Développer et consolider les métiers de la politique de la ville.

1 - Créer un observatoire permanent de suivi des métiers et des professionnels de la politique de la ville et de leur évolution afin de contribuer à leur identification et à leur reconnaissance dans des filières professionnelles. Il fera l'objet d'une convention entre le CNFPT, la DGAFP et la DIV.

2 - Associer systématiquement le ministre délégué à la Ville, ou son représentant le Délégué Interministériel à la Ville, pour toute nomination de sous-préfets à la ville.

3 - Associer des équipes de recherche, proches des dispositifs contractuels et des enjeux opérationnels, ou des consultants qualifiés, aux équipes opérationnelles des contrats de ville, afin d'apporter le concours d'un regard scientifique sur les projets en cours. Des crédits seront réservés à cet effet.

4 - Organiser, à l'initiative du ministère de la Ville, une conférence,visant à définir les référentiels métiers des professions de la politique de la ville et l'offre de formation la plus adaptée, sur la base de travaux de recherche en cours, et valides les diplômes proposés. Cette conférence réunira les employeurs des équipes des contrats de ville, les représentants des professionnels, le ministère de l'Éducation nationale et les autres ministères concernés, les universités, les grandes écoles, le CNFPT, les instituts de formation et les centres de ressources politique de la ville. Cette conférence pourra être organisée périodiquement.

5 - Les structures locales de pilotage des contrats de ville devront, à la suite de la signature de ces derniers, rédiger des mandats destinés à définir et à clarifier les missions dévolues aux chefs de projets.

6 - Soutenir la création de nouveaux centres de ressources pour la politique de la ville, à dimension régionale ou interrégionale, afin de mailler de manière cohérente l'ensemble du territoire national.

7 - Déterminer des cursus qualifiants complémentaires et aux formations de base et les proposer aux professionnels, en particulier des services publics, exerçant sur les territoires d'exclusion sociale ou désireux de le faire.

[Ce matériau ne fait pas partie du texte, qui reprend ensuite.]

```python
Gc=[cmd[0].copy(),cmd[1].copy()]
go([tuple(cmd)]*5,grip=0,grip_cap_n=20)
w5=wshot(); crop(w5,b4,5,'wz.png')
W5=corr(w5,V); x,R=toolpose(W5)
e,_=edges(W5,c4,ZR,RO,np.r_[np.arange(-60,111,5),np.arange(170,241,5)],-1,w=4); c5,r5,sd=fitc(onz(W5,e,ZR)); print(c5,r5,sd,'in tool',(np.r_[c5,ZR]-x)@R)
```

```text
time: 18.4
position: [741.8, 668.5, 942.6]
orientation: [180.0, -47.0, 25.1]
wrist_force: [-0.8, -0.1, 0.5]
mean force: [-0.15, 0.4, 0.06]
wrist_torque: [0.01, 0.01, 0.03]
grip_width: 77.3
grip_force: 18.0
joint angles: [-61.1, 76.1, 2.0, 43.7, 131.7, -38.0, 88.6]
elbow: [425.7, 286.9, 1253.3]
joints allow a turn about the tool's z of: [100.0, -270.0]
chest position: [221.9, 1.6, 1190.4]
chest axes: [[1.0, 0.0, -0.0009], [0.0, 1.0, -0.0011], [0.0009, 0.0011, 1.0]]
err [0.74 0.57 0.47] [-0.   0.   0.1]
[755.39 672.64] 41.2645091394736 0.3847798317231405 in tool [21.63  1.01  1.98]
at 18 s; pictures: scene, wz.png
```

Cette qualification complémentaire - une formation longue et rémunérée et reconnue comme une spécialisation - se traduira par des gains de rémunération, sous réserve de temps minimal d'exercice sur ces territoires, et devra être prise en compte dans le cadre de la promotion professionnelle.

8 - Des formations lourdes de «prise de poste » seront mises en place pour les responsables du management de la politique de la ville : sous-préfet, correspondant régional de l'Etat, secrétaire général, ou SGA, ou chef de service, dans les collectivités locales.

9 - Assouplir les lois du 30 juillet 1987 et du 26 janvier 1984 et leurs décrets d'application en vue de permettre la mise à disposition d'agents contractuels par leurs employeurs, auprès des groupements d'intérêt public dont ils sont partenaires.

10 - Adapter le terme du contrat de travail des agents contractuels au terme des procédures contractuelles de contrat de ville ou de grand projet de ville qu'ils sont chargés de mettre en oeuvre. A défaut d'une telle dérogation à la règle générale, inverser le principe de renouvellement des contrats en leur conférant un caractère tacite, sauf dénonciation expresse et ce jusqu'au terme de la procédure contractuelle.

11- Identifier et structurer un vivier de professionnels de la politique de la ville et créer un dispositif d'appui commun à la fonction publique de l'Etat et au CNFPT pour les professionnels ayant perdu leur emploi à la suite de changement d'équipe de maîtrise d'ouvrage.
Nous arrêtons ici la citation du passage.